If you turn off the level function on the laser level if you just want to draw a straight line, irrespective of floor level. Or you can keep the level function on in order to set box height in relation to the floor.
Measure With a Drywall Square
This quick method works best before the floor covering is already installed. If you have a drywall square, place the long end of the square's "T" perpendicular to the floor. Hold the longest part of the square roughly parallel to the floor. Mark a line across four studs by running your pencil along the bottom part of the straightedge. Place the receptacles at this height. This gives you a height of 14 inches. If you then lay a floor, thus raising the floor level, you end up with a height of roughly 12 inches above the floor.
Measure With a Hammer
Most 16-ounce hammers are about 13 inches long. Set the hammer on the floor with the head down, then set the box on top of the hammer handle, resulting in a roughly 12-inch high outlet height after the floor covering is installed.

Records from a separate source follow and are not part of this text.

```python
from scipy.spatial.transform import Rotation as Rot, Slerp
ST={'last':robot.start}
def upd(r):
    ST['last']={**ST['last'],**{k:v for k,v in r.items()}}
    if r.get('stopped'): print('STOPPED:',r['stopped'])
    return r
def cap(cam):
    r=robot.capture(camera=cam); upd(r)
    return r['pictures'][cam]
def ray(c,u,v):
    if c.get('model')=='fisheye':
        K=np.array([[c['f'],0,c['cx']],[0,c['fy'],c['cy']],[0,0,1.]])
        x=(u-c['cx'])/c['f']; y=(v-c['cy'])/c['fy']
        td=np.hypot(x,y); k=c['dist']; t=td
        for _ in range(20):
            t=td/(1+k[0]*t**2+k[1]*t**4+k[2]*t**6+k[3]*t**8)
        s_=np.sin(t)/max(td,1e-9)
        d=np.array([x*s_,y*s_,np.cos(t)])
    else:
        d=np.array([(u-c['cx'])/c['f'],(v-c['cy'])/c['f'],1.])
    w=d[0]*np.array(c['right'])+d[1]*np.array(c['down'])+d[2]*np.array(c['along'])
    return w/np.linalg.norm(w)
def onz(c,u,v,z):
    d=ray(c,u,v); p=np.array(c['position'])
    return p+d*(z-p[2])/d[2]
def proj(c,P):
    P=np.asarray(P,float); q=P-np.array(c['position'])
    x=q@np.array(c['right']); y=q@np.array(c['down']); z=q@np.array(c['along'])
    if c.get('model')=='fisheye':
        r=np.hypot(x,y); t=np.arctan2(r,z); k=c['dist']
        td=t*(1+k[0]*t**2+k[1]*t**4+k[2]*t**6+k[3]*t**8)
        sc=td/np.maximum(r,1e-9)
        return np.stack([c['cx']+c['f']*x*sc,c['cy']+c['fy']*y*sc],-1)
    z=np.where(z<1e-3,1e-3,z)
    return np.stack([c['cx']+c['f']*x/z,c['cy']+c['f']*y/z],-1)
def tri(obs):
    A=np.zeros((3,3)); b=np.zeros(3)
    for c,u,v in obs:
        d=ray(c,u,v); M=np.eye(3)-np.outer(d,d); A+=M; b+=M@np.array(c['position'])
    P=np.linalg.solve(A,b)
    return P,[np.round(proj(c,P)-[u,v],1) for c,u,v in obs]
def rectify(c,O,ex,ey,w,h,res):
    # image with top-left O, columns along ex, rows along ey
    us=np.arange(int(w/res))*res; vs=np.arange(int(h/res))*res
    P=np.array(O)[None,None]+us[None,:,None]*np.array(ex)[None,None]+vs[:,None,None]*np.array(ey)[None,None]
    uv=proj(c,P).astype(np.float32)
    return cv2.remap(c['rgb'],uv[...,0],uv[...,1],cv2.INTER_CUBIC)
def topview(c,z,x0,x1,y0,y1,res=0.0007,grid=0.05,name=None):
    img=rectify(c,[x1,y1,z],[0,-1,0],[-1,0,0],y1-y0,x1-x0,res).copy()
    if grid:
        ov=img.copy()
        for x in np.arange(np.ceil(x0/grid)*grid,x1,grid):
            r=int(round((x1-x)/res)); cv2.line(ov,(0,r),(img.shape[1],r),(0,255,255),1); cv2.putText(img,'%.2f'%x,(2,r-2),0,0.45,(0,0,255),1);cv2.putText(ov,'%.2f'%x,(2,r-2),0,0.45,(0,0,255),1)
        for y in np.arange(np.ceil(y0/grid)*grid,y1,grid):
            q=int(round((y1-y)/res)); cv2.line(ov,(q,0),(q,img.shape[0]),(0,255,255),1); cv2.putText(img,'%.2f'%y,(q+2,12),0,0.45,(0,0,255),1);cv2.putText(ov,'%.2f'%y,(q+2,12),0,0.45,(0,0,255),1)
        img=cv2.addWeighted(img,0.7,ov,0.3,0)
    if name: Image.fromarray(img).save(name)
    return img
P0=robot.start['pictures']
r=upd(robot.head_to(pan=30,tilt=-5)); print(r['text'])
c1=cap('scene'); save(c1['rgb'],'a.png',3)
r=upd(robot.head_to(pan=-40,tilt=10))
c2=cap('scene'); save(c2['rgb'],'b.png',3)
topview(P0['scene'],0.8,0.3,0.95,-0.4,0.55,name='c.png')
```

Standard Height for Light Switch Boxes
The standard height for wall switches in most rooms (excluding those over kitchen counters) is 48 inches above the top of the floor covering (measured to the bottom of the box). For wheelchair users, 48 inches is usually specified as the maximum height, since higher levels can be difficult to reach when sitting in a wheelchair. In these situations, it is fine to position them slightly lower—with the bottom of the box 44 inches above the floor, for example).
Measure With a Story Pole
One free item that is easy to make and which helps you set multiple outlet or light switch heights is a story pole. A story pole is a homemade tool that's nothing more than a piece of scrap two-by-four or any type of lumber clearly marked with any height you need.
You need to measure only once—when you first make the story pole. You can use a single story pole for all of your box heights, and you can even mark different heights (outlets and light switches) on the same story pole. It helps to outline both the top and bottom of the wall box on the story pole, to avoid confusion when marking studs.
Simply stand up the pole next to a wall stud and mark the stud at the appropriate height. Make sure to mark the pole clearly. Notes like "bottom of outlet box" and "center of switch box" help prevent mistakes.
When you are finished with your project, store the pole for later use or recycle it for use as a building material.